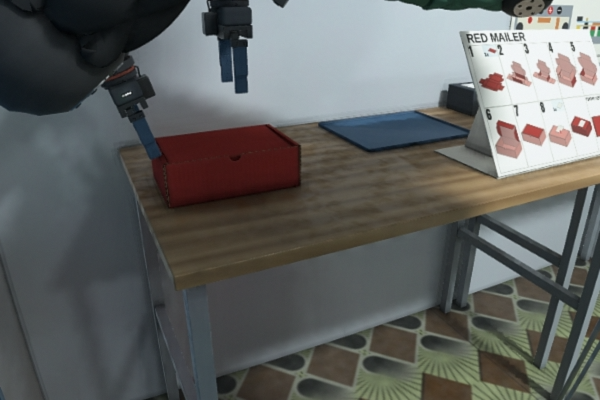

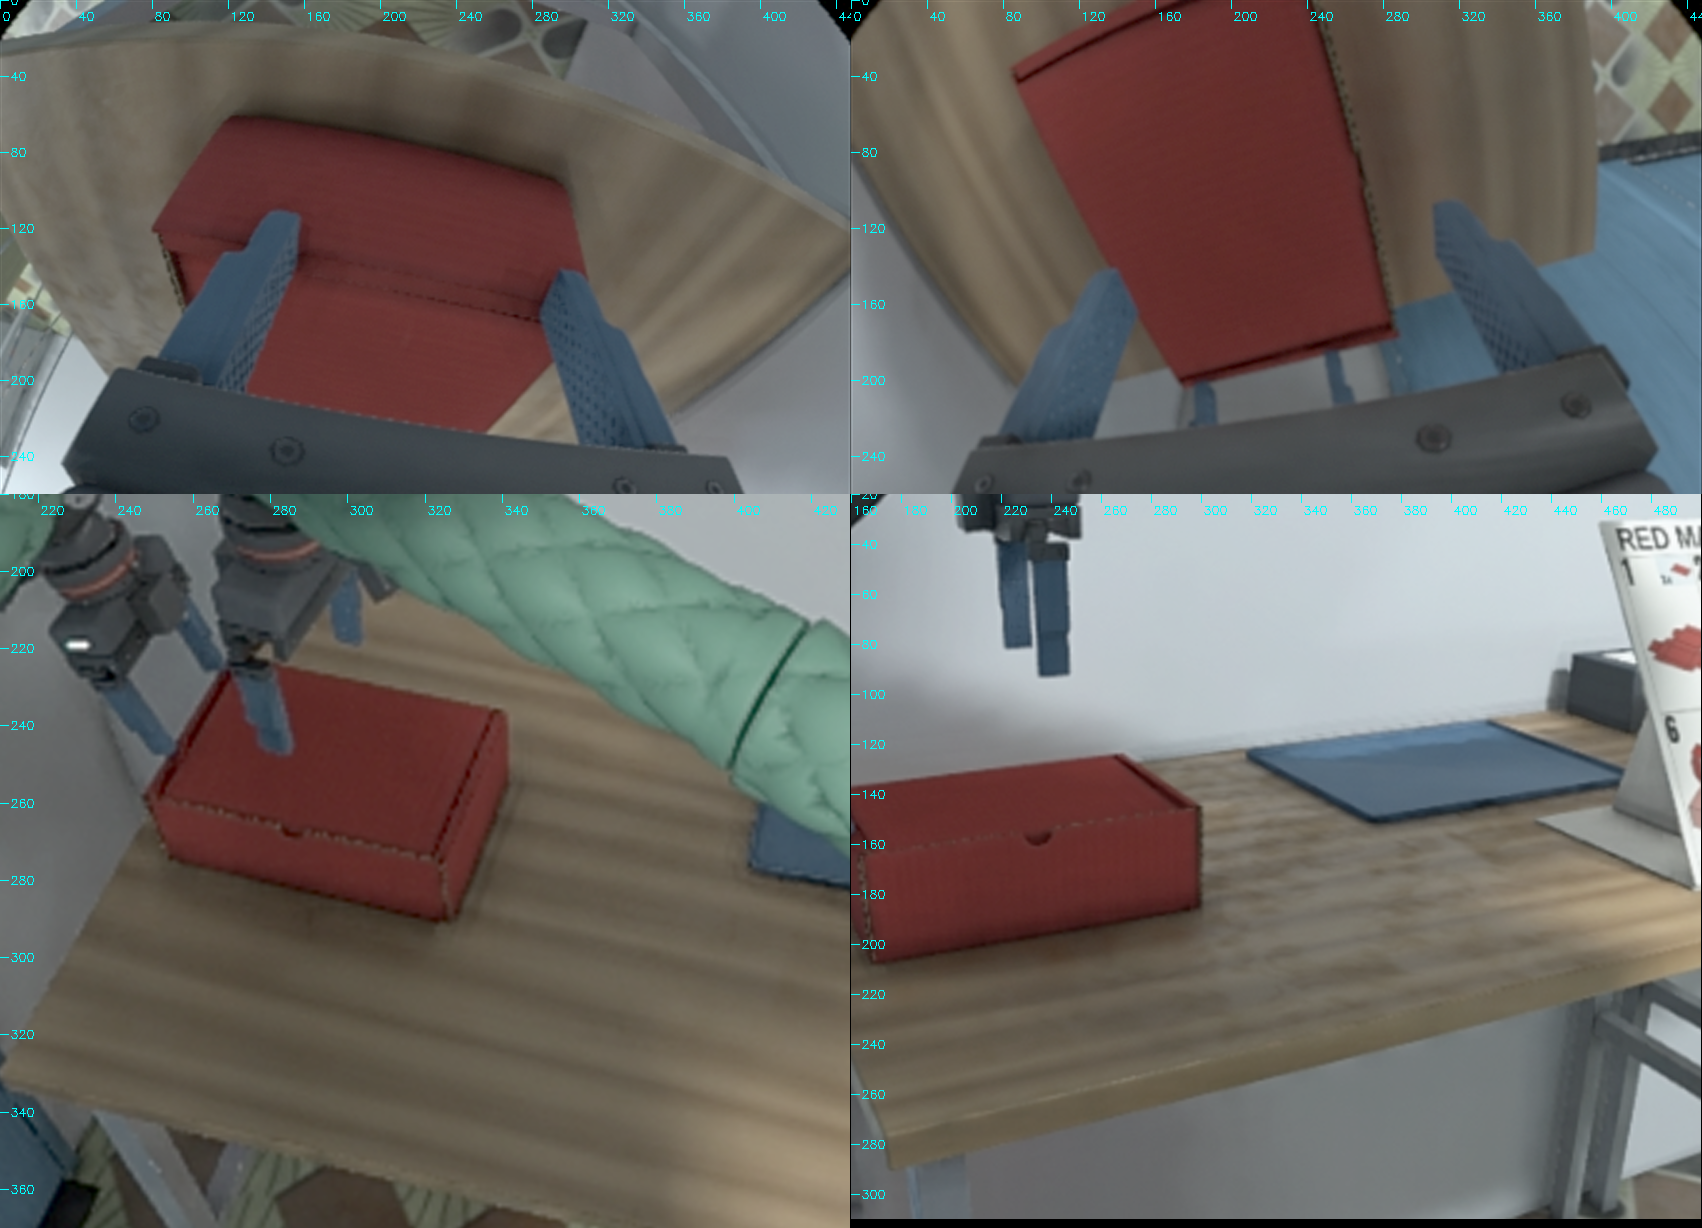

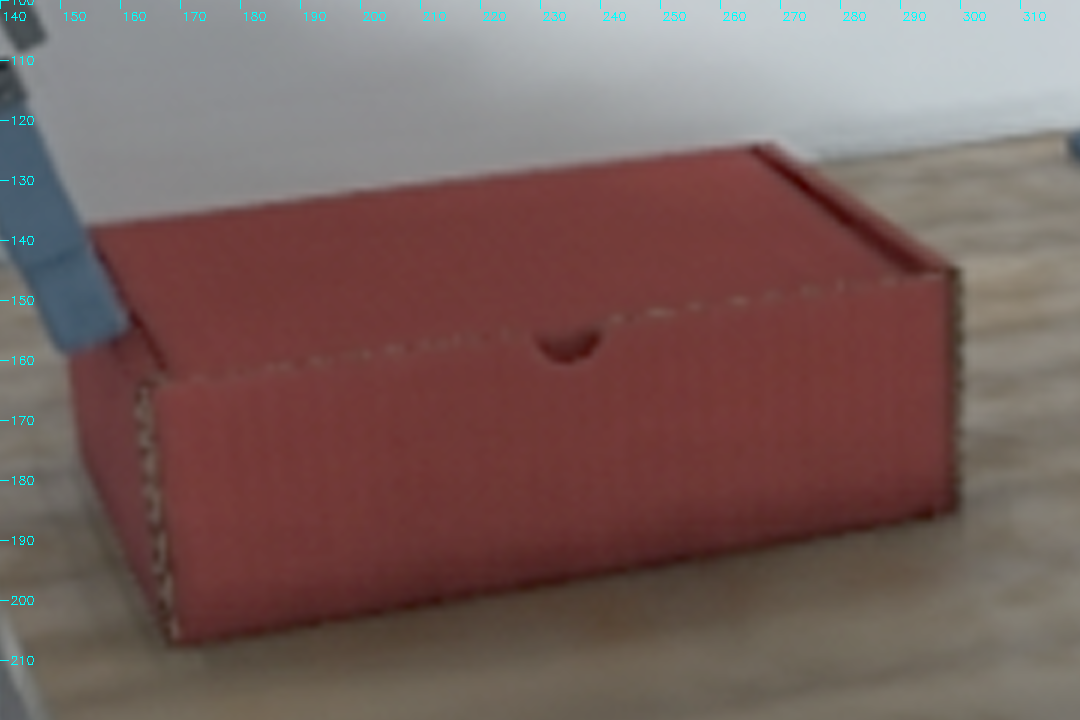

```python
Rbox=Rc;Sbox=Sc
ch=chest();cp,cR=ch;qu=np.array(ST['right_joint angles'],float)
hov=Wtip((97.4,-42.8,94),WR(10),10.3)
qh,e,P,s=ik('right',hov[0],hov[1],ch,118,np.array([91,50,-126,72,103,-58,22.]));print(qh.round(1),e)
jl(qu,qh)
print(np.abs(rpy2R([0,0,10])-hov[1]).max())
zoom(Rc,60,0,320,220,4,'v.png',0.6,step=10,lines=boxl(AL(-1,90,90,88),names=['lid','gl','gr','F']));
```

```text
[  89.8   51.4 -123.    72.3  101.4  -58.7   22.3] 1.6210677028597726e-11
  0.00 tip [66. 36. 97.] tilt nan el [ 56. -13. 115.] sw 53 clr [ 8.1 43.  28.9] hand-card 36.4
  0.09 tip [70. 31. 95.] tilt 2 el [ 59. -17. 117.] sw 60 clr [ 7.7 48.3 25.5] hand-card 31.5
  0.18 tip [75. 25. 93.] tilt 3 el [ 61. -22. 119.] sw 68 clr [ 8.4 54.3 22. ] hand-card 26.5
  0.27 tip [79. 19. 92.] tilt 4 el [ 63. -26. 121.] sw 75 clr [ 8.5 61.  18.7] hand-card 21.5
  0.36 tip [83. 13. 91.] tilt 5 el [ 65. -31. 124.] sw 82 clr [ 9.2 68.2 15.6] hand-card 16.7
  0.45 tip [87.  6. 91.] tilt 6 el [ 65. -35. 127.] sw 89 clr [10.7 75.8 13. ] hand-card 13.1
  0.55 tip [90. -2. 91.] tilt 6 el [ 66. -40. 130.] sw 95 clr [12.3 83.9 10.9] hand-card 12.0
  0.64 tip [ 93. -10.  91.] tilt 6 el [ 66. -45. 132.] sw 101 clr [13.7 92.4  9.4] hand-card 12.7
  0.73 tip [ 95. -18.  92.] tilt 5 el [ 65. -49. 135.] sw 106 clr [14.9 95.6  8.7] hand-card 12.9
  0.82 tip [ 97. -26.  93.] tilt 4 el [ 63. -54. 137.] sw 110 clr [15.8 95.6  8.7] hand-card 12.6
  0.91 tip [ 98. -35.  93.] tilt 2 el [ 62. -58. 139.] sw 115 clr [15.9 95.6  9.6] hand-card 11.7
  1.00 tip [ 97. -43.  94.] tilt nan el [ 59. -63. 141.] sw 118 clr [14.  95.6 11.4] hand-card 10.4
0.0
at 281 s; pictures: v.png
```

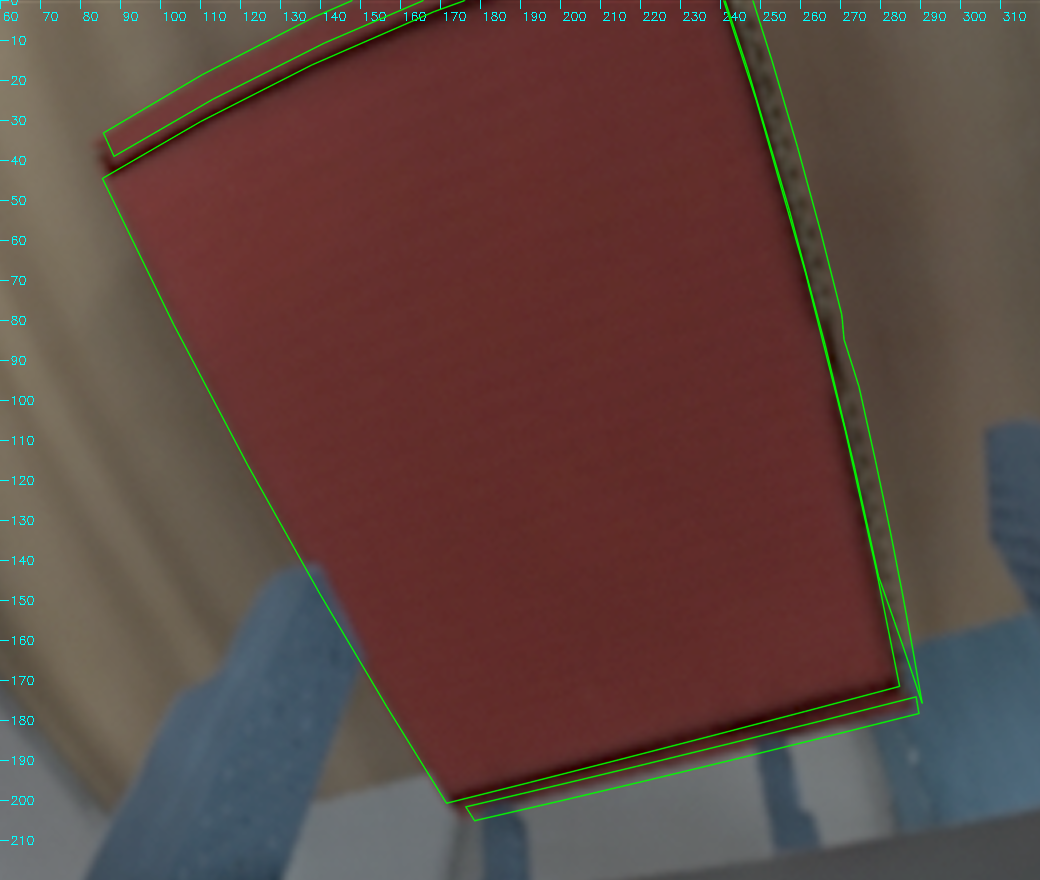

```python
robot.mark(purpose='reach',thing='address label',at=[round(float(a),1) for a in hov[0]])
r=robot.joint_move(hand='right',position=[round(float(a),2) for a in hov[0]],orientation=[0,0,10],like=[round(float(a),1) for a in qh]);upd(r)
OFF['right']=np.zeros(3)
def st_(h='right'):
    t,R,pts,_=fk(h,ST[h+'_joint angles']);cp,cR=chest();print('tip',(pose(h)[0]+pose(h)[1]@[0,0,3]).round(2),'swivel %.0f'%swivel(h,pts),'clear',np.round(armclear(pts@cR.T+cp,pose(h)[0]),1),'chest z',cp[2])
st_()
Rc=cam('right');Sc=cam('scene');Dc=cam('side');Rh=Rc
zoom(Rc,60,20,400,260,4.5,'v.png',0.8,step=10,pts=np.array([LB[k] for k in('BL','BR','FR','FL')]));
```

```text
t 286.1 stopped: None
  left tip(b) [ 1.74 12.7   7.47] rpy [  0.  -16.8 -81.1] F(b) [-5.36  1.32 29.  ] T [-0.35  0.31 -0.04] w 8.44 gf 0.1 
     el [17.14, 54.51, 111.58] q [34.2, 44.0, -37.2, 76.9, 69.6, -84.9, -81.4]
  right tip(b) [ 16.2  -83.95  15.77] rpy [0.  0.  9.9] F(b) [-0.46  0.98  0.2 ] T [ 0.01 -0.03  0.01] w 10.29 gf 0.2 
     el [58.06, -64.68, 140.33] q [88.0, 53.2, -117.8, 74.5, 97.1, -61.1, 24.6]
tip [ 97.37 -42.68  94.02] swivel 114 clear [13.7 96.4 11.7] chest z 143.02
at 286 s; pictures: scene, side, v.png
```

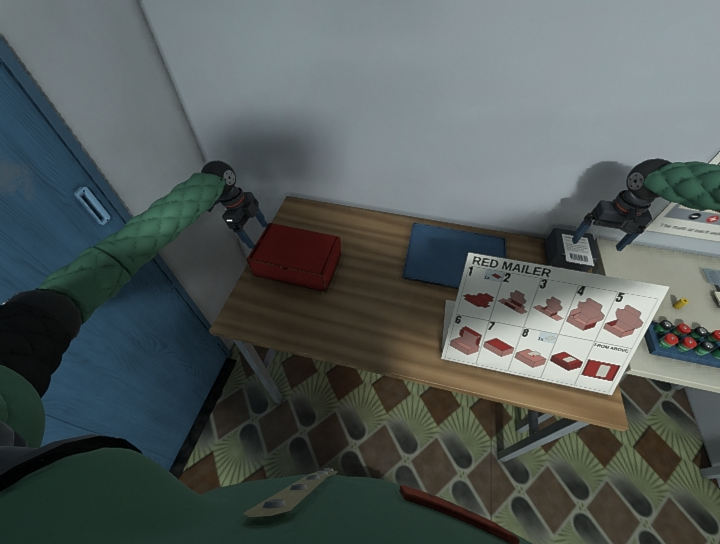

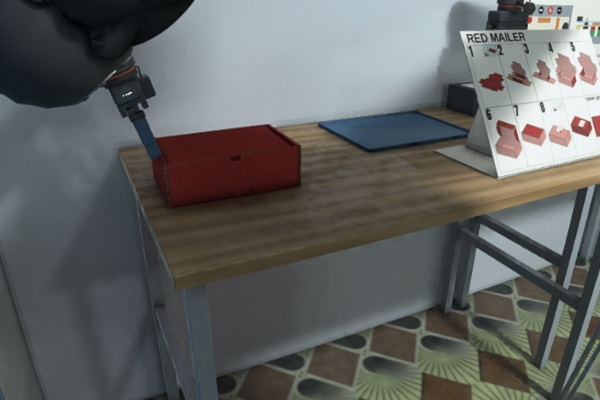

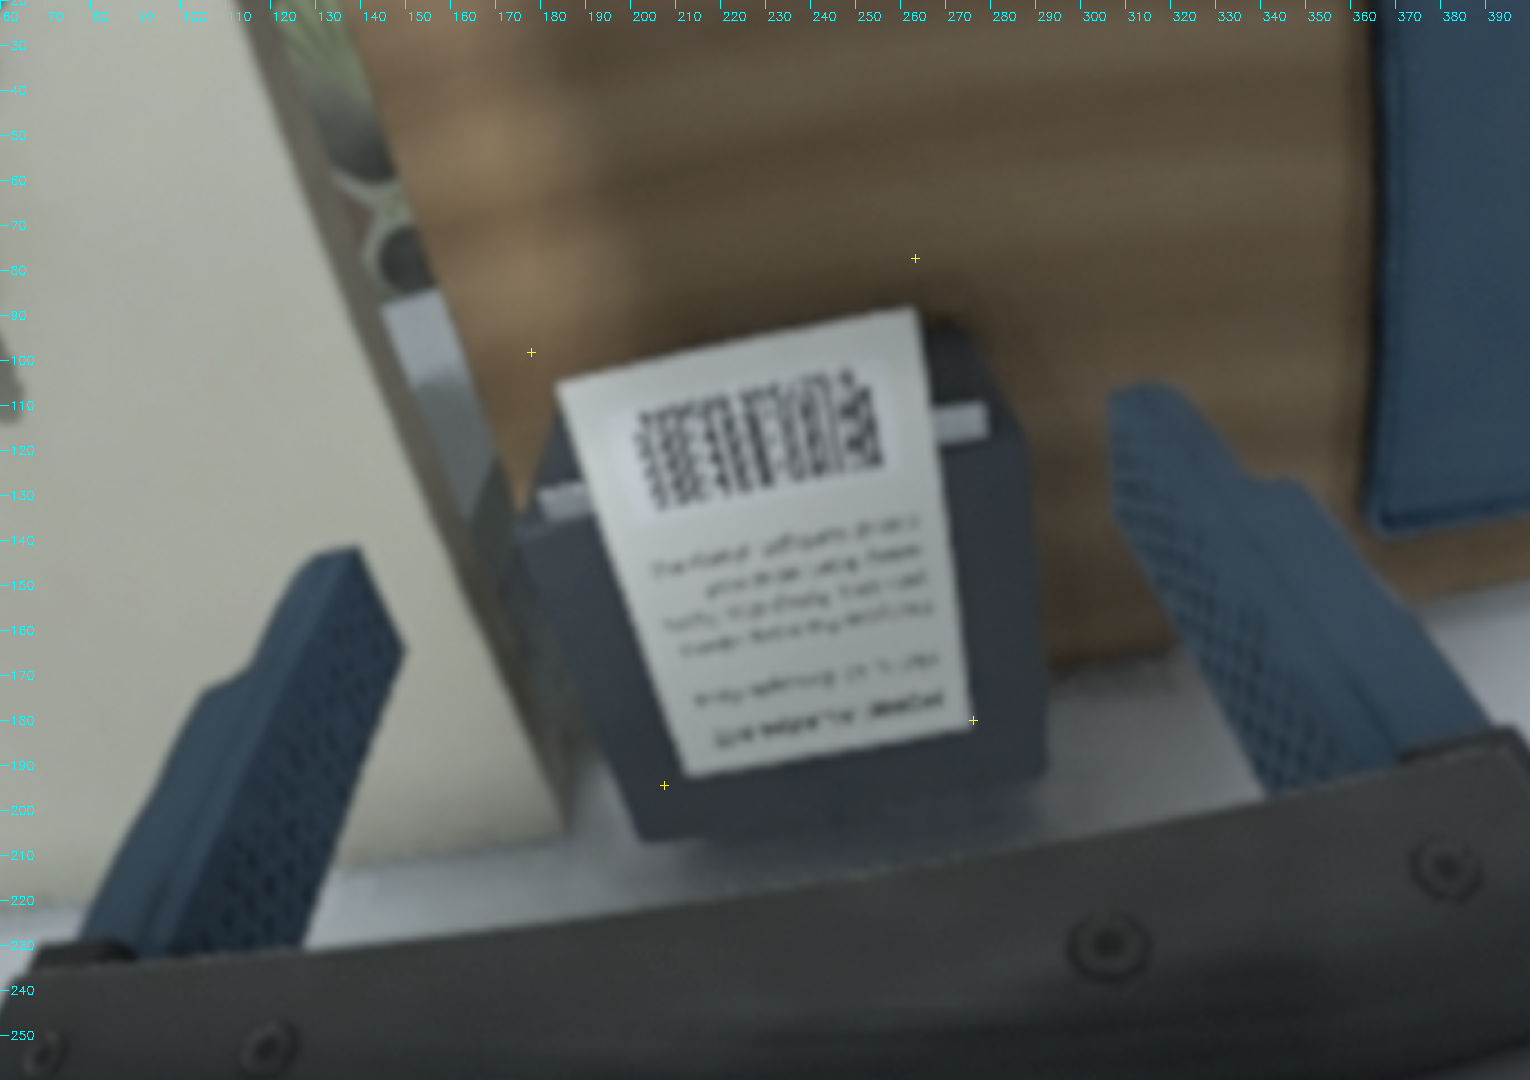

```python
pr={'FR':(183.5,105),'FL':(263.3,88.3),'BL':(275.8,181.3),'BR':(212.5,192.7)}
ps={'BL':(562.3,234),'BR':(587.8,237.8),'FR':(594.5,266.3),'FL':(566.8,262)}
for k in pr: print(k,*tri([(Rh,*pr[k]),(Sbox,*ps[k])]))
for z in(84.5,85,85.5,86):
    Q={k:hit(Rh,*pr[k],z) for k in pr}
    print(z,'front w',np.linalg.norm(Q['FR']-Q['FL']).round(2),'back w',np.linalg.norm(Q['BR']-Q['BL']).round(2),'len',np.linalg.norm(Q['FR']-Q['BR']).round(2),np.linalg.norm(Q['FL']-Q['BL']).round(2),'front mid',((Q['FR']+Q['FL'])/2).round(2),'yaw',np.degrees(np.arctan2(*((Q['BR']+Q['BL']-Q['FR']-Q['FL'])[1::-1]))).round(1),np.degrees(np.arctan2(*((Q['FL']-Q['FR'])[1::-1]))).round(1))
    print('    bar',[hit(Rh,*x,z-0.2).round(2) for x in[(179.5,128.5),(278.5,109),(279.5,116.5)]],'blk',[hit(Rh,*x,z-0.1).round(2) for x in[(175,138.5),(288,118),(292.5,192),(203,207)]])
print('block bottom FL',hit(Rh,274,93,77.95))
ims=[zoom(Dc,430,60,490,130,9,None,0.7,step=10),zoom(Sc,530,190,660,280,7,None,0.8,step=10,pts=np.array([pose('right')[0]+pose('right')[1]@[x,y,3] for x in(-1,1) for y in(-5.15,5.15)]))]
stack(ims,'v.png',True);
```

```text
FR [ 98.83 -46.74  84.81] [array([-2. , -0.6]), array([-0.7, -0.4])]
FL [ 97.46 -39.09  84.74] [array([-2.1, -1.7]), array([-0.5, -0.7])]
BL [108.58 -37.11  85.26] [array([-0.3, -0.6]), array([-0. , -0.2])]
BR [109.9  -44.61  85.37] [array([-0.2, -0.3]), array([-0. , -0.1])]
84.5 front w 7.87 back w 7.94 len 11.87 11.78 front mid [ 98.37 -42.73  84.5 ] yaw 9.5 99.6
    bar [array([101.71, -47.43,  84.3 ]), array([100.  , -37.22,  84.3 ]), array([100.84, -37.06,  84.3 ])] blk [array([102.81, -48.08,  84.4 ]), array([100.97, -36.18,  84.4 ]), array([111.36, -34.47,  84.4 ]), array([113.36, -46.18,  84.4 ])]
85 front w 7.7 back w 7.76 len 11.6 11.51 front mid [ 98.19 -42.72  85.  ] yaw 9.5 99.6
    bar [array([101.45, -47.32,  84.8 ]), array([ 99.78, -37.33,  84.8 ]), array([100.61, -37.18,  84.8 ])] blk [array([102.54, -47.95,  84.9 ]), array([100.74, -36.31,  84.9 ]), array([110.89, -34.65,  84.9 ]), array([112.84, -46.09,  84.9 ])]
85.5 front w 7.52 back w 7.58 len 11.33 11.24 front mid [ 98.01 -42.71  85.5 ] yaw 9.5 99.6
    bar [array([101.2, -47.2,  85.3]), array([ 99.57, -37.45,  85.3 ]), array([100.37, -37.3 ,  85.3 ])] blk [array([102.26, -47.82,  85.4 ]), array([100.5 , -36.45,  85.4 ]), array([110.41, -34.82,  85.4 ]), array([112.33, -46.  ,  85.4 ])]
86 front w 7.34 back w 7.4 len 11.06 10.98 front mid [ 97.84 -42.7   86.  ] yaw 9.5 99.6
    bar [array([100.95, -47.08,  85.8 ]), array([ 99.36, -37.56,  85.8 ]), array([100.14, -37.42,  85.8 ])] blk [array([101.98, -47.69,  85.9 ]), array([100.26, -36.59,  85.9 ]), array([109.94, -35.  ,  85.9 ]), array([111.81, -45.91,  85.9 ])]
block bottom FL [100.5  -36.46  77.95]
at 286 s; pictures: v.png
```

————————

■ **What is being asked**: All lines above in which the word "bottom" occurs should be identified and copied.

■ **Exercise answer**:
print('block bottom FL',hit(Rh,274,93,77.95))
block bottom FL [100.5  -36.46  77.95]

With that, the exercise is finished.